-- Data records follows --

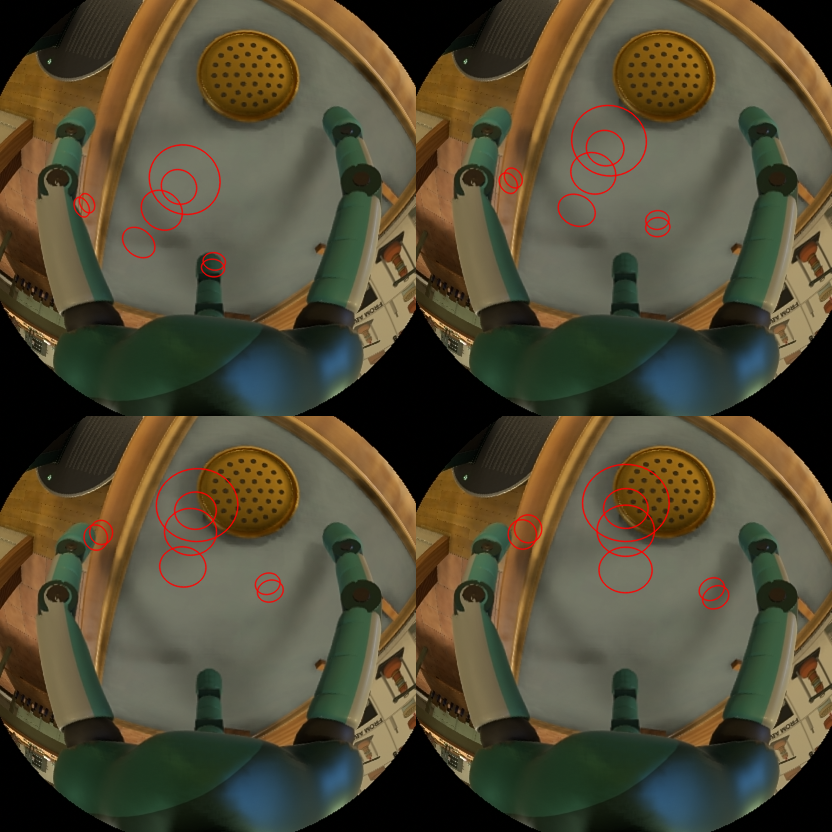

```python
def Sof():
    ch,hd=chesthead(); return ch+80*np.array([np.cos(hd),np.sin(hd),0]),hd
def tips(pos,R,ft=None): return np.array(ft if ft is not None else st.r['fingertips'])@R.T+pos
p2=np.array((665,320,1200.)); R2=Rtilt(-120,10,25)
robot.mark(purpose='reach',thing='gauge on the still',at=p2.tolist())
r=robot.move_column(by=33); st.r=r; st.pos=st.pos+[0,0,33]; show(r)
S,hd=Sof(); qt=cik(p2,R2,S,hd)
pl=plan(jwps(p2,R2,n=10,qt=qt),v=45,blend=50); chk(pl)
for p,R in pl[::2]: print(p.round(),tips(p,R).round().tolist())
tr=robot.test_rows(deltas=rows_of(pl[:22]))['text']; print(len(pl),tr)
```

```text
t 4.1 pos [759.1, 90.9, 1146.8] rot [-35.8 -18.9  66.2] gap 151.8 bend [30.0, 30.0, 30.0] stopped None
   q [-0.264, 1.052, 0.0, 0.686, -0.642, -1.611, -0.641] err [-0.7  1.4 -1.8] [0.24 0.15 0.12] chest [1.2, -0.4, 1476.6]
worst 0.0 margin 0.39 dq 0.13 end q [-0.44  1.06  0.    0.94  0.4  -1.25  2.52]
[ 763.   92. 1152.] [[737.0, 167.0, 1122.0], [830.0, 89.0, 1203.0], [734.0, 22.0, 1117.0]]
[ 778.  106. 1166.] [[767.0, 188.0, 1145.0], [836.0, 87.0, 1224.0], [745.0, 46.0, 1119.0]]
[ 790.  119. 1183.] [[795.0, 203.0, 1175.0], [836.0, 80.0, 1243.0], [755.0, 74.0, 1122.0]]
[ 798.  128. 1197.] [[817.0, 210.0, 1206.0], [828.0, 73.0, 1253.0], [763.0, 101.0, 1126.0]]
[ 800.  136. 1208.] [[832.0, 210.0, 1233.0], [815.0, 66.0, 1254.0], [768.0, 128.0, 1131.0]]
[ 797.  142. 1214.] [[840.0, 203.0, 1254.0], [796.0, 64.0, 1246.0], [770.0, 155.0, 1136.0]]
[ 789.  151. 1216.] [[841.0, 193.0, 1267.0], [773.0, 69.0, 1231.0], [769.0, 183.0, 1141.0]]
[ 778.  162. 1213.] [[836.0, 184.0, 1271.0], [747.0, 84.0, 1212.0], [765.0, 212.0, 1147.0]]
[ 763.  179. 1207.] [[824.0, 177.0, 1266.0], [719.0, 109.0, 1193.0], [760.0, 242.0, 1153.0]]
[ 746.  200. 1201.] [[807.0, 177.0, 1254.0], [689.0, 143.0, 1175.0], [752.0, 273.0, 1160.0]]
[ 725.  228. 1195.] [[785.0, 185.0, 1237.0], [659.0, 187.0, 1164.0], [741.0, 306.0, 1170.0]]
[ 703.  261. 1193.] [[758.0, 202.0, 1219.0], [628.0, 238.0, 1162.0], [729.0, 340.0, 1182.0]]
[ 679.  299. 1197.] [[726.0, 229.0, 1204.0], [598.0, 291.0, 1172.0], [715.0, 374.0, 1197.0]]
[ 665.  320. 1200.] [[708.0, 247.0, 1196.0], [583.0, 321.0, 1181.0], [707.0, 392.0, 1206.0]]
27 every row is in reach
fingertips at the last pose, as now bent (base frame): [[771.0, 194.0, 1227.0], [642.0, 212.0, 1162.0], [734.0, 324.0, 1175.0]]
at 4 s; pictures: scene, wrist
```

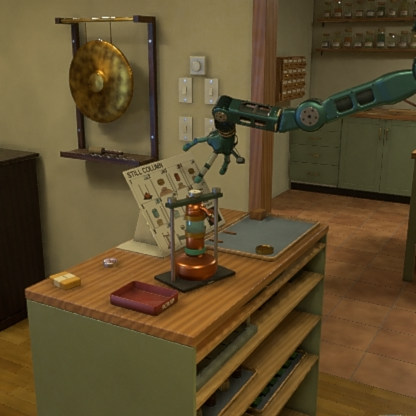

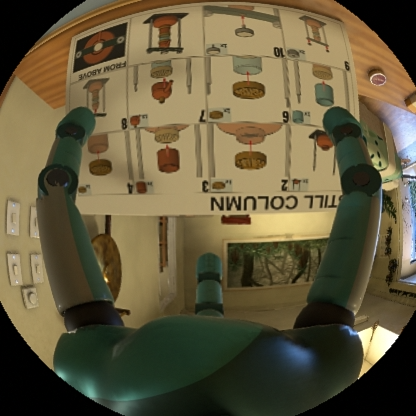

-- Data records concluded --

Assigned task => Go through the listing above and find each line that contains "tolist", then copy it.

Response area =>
robot.mark(purpose='reach',thing='gauge on the still',at=p2.tolist())
for p,R in pl[::2]: print(p.round(),tips(p,R).round().tolist())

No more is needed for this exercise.